But I heard someone that pointed out: best kept secrets die quietly.

That same little cafe? When times get tough, maybe their business struggles to survive. Maybe it doesn’t survive. And then 50 years after its closure, because it was so small and secret, nobody remembers it even existed. Despite all the good work put in, it’s disappeared from public knowledge.

Polaris is a best kept secret.

She’s an amazing character, with amazing potential, whose background offers a lot of relatable content and depth. We’ve seen what’s possible with this. She was the breakout character on Gifted, even without being able to call upon history (e.g. Genosha) or relationships (e.g. Scarlet Witch) that exist in the comics. We’ve seen tons of excitement and fan content over the years from people who find out she exists.

But that’s the key. They need to know she exists. Which is something Marvel doesn’t want people to know.

I could cite a lot of things, but HoX/PoX/DoX is easiest because it’s recent. Marvel didn’t acknowledge Lorna’s history with Genosha or Krakoa. They didn’t include her on the X-women variant cover. They only used her as something to build up Magneto and Havok, and exposition provided by them. And now, she’s going to be put on X-Factor – not as a leader, but as a supporting character they’re trying to frame as sort of an overseer or advisor or something. And in talking about the book, the only aspect of her Leah mentioned was her relationship to Havok. Despite how, along with so many other things, she could’ve said something about wanting to delve more into Lorna and Rachel’s dynamic due to history in space.

Every single action taken by Marvel lately has been one geared toward forcing Lorna to stay bogged down as a “best kept secret” who serves the whims of whatever characters they like and respect more, or whatever story they want to sacrifice her on the altar of. In spite of how Gifted demonstrated she can be and deserves so much more.

This is not the way. And I reject it.

I’ve had some people, mostly eager fans of HoX/PoX/DoX or Marvel, suggest that Marvel’s treatment of Lorna is more than enough and I should be happy instead of critical. That I’m somehow in the wrong for demanding better for her, and sometimes citing how other characters aren’t getting their due either and should.

I’m not going to be quiet about Lorna. I’m not going to let Marvel kill her as a “best kept secret.” If they can’t do better by her, then they should just not use her and leave her to her fandom making everything of her that Marvel won’t.
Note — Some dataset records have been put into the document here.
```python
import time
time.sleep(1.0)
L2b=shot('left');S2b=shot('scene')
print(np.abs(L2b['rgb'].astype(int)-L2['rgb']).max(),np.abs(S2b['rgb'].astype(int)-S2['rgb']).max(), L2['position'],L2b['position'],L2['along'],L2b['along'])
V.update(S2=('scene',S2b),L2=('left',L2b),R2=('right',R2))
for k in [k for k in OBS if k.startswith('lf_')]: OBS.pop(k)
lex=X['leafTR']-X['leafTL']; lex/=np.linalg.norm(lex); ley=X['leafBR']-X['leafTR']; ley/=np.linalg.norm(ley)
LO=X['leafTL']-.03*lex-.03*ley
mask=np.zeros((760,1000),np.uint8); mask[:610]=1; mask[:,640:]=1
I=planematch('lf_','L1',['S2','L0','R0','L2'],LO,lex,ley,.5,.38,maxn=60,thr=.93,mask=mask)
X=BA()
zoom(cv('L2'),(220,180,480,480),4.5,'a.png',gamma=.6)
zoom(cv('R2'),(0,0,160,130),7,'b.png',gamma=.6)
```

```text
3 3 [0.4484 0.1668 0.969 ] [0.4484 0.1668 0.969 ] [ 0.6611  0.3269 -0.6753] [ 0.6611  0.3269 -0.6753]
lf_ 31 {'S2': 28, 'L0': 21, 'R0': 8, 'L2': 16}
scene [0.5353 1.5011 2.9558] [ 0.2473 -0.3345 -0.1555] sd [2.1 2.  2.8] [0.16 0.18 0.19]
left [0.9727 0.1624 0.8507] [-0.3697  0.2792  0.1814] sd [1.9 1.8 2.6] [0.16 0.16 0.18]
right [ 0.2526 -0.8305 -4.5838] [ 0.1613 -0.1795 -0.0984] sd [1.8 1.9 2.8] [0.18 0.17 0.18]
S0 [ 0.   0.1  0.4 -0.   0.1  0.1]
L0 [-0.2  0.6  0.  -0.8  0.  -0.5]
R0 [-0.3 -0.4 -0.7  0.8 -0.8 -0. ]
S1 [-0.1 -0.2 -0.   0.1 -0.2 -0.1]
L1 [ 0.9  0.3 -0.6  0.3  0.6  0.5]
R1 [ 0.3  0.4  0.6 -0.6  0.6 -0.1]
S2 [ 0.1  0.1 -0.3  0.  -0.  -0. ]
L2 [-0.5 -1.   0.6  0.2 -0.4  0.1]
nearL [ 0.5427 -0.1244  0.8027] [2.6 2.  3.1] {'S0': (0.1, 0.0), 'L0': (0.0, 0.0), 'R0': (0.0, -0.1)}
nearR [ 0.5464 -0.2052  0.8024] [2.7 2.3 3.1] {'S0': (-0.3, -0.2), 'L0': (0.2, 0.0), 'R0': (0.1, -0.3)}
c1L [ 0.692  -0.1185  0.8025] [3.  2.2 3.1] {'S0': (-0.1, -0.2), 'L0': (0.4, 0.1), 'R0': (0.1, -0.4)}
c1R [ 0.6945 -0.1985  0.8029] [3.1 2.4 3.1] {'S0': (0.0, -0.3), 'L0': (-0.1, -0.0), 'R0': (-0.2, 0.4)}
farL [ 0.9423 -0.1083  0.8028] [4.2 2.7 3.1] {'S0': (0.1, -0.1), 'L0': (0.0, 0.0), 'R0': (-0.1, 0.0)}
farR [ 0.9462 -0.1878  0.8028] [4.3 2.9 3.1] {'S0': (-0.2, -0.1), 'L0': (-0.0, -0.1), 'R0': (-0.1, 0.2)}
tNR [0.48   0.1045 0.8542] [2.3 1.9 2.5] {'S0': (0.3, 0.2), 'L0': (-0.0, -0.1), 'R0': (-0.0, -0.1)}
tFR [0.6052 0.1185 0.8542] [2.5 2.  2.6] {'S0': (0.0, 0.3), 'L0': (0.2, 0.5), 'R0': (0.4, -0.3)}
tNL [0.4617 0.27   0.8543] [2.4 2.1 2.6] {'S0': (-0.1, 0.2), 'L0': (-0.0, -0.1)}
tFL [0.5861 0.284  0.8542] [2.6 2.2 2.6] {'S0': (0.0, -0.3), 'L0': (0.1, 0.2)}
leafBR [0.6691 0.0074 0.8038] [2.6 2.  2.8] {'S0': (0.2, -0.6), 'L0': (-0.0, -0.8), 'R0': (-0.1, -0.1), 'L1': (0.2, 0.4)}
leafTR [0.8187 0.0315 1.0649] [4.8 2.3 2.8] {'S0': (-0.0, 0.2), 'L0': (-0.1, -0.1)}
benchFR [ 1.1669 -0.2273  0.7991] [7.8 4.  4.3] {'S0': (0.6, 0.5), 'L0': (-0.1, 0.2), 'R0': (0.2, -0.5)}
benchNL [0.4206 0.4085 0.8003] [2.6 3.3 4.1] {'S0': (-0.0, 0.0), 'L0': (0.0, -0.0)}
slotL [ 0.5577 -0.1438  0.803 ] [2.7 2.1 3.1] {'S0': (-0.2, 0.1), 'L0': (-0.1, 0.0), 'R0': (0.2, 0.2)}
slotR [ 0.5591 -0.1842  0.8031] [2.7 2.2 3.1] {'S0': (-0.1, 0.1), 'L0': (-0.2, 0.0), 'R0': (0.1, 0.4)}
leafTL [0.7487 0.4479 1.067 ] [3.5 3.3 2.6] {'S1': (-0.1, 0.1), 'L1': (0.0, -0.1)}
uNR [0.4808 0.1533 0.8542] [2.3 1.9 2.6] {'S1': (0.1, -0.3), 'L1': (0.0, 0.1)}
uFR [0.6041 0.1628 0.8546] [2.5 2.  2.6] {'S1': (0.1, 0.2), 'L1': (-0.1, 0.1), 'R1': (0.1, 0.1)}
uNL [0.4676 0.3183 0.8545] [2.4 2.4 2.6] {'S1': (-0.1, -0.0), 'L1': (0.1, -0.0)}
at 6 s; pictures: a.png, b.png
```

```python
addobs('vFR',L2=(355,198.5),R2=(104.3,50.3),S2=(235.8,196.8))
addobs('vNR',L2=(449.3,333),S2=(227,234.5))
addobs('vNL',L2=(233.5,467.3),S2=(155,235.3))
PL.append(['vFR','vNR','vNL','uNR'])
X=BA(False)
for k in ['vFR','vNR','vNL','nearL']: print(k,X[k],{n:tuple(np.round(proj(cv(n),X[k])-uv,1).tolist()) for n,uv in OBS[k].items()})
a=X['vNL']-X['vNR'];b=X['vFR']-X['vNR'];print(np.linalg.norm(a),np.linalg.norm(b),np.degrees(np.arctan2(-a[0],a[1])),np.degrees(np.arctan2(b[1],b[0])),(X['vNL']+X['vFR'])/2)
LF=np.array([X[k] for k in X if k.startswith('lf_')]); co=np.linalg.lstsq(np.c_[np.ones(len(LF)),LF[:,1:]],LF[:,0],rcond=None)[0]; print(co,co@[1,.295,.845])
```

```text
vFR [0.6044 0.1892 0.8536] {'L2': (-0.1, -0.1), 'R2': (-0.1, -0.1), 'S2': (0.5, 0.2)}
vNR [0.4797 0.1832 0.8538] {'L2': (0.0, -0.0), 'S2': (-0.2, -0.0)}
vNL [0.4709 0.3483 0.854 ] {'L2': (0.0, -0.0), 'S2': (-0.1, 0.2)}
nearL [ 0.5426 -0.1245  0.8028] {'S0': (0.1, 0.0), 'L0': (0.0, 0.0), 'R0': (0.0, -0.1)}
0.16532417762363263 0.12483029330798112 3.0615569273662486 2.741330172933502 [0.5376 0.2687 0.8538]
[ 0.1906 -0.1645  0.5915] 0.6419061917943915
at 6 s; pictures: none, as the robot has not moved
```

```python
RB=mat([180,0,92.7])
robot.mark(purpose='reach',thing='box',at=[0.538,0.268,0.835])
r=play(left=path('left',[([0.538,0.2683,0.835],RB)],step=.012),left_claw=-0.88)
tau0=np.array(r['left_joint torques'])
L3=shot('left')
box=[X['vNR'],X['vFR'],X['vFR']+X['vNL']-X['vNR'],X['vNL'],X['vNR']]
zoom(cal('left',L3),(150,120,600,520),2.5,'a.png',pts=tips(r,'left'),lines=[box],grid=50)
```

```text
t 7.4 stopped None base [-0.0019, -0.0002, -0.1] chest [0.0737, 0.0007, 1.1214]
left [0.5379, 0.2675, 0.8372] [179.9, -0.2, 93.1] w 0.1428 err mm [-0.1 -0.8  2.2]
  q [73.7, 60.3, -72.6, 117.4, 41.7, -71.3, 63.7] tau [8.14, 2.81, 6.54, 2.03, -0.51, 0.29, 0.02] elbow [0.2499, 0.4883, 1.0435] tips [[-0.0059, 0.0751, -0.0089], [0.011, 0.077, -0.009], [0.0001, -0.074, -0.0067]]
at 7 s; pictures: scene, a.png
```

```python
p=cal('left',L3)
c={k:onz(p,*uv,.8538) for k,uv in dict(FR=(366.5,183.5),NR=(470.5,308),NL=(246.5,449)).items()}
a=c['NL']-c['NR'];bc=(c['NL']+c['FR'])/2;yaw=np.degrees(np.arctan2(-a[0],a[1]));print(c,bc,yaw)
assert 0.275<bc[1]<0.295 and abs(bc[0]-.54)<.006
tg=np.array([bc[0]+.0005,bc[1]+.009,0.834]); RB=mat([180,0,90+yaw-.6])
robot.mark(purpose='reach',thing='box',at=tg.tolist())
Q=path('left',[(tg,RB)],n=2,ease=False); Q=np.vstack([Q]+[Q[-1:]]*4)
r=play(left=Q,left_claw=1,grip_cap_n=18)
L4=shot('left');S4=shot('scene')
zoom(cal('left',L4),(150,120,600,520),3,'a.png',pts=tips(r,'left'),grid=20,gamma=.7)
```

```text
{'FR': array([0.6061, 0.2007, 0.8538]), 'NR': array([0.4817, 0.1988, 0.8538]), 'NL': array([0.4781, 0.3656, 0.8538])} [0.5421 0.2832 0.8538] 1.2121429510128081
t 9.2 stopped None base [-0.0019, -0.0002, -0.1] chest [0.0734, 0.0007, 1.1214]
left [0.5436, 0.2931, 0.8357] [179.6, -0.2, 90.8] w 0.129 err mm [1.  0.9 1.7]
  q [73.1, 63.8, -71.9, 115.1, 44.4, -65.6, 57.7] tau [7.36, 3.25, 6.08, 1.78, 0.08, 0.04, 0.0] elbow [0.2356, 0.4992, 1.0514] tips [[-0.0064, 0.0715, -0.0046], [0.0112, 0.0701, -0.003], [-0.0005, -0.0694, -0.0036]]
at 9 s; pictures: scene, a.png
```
If Marvel wants to get in the way of that, they’ll see me call out when they do.

If this is supposed to be such a “great new era” for the X-Men franchise like Marvel and its corporate fans claim, then I expect them to show it. I expect them to treat Lorna and other characters a hell of a lot better. I expect them to interrogate long-standing “traditions” and if they hold any merit. I expect them to radically adapt and improve upon their creative philosophy, to better utilize what they have and touch fans who they’ve missed for so long due to bad policy.

Simply making mutants the dominant species is not a new era. Giving them fluff like their own language, a resurrection process, that sort of thing is just the appearance of change. Real change is deeper and harder.

That’s topic one. I also said I would be talking about X-Factor, topic two.

I’m against the upcoming X-Factor book. I’ve said why. It’s placing Lorna into a supporting character role for a team book led by Northstar, while Lorna isn’t doing something more important elsewhere. More importantly, said team book is named X-Factor, a book she’s been stuck on for 30 years and which she previously led. Lastly, there’s been zero sign of Leah considering who Lorna is for herself. Just her talking to a couple friends she knows who are fans, and taking away from one of them that apparently Havok is more important than anything else about everything Lorna’s been through in her life.

Some people (again, mainly HoX/PoX/DoX fans) think I’m being too hasty and judgmental about X-Factor and what Leah Williams might do with Lorna. They think we haven’t seen enough yet for me to be able to make that determination.

I understand their reasons for thinking this. And I need to pull in some of my own history for full, proper consideration. Back in 2011/2012, when Marvel announced that Polaris was going back to X-Factor written by Peter David, I was pissed. I saw it as a backstep. As Marvel trying to undo Lorna’s character development and revert her to a 90s view of her. I fully expected that Peter David, having written Lorna in the 90s and being older at this point, would feel strongly compelled to revert Lorna to how she was when he last wrote her and ignore anything writers did after him.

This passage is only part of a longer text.